Por ÁLVARO RODRÍGUEZ HERNÁNDEZ
- Secretaría de Movilidad
Pareciese que EL Instituto de Movilidad de Pereira (Tránsito, como se llamaba) estuviese sometida a una ´liposucción´ moral. A tener ´freno de mano´
Hace rato viene dando tumbos. De allí que se tramite una reingeniería por el bien de la organización, así salgan olores malucos de esa intervención.
Pero digámoslo en términos prácticos y duros: hay que frenar ese despelote que se ve venir. Ese horno con papas calientes, cuya temperatura quema el honor y el trabajo ejemplar de muchos funcionarios.
Pero no se puede dejar intronizar costumbres fétidas.
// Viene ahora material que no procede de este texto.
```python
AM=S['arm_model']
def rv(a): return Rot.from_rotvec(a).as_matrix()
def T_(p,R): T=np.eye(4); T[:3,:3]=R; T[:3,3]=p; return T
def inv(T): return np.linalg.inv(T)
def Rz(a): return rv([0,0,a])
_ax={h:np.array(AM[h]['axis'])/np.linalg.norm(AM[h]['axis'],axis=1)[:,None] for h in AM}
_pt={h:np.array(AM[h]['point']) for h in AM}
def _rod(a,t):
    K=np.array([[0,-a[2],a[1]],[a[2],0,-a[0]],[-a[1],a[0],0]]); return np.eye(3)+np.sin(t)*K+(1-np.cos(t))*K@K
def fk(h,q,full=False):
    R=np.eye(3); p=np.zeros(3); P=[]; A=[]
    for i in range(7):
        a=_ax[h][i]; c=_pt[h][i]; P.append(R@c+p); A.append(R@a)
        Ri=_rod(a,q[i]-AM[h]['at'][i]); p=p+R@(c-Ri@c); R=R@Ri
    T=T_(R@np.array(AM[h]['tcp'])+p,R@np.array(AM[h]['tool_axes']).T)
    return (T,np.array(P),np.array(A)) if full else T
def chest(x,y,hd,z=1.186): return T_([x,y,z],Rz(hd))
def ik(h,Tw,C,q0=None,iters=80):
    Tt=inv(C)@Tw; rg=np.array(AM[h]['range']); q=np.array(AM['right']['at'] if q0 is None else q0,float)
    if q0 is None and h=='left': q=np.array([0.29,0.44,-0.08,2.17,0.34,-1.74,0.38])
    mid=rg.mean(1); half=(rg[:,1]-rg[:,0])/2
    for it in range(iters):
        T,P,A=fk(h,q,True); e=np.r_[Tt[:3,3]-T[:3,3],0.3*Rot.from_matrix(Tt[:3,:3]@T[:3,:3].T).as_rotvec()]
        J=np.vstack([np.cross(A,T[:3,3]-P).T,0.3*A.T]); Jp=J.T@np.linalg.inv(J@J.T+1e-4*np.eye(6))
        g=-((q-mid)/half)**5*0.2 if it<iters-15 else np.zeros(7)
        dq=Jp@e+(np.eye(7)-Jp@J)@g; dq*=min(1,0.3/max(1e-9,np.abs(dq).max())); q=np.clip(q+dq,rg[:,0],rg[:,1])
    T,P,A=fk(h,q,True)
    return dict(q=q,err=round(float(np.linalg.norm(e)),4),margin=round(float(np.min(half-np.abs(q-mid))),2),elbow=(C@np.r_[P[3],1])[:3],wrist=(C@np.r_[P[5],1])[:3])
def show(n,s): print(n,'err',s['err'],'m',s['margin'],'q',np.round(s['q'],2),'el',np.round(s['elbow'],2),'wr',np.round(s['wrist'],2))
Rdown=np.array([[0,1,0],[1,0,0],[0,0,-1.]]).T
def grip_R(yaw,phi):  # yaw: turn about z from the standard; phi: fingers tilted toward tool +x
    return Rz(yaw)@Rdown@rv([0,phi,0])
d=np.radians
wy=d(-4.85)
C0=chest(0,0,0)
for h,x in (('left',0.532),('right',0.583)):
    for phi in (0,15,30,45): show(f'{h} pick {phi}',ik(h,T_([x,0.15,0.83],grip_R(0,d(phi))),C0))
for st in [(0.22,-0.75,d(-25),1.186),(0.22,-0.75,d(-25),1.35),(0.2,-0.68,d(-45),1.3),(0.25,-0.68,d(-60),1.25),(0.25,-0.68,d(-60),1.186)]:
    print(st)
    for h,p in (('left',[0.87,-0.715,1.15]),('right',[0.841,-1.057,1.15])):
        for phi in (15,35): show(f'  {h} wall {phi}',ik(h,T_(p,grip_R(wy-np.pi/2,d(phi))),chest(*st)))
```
Hemos oído hablar del actual director, Emerson Jaimes– a quien no conocemos – pero esperamos resultados dignos. Que reviente pus y que reciba todo el apoyo y el acompañamiento del gobierno. El respaldo íntegro del Alcalde Salazar, empeñado en limpiar la cañería. En destapar y darle dirección a esta entidad, que esperemos no resulte ´pinchada´ por malas prácticas.
Es un deber de los buenos funcionarios,del propio Concejo de la ciudad, acompañar procesos en bien de esa otrora poderosa institución. ¡Eso esperamos! De resto: es meter reversa moral en una entidad que no se puede dejar estrellar.
2-. COMFAMILIAR
Hace rato viene en zig -zag, la Caja de Compensación Familiar del Risaralda. Desde que un Ministro necio y polituquero él, decidió meterle la mano y ensuciar al Consejo directivo con fichas señaladas. Y, ahí, ¡fue Troya!
Pareciese una retaliación ante las demandas por acoso laboral instauradas por el director actual, el ex banquero, Luis Fernando Acosta.
Pésima labor hacen, quienes se empeñan en colocar trabas a su gestión en pos de victorias pírricas y hacerse a un poder alterado.
Hace rato soplan vientos huracanados de vindicta. De cobros anticipados y de buscar acomodos, como quien busca entre los resquicios de la ley, sobras legales, para alterar decisiones.
Hay subidos tonos morales, que en vez de hacer claridad sobre lo que acontece hacia su interior, pareciese que la riña busca “imponer director”.
Apurar un proceso de selección atropellado que “busca elegir una persona idónea, de las mejores calidades y cualidades, tanto personales como profesionales y sociales para el bienestar de los trabajadores risaraldenses y sus familias”. ¿Acaso, no las tiene el doctor Luis Fernando Acosta? Cuántos de los 6 que claman relevo, ¿no votaron por él antes?
¡Pobre COMFAMILIAR! Y, pensar, que la función no termina y los gritos del circo, busca aplausos para simular en la prórroga – como todo pareciese indicar – “sin que se considere una remoción”.
Dos papas calientes, ¿pero a qué costo? Preguntamos en esta opinión dominical cuando asoma febrero.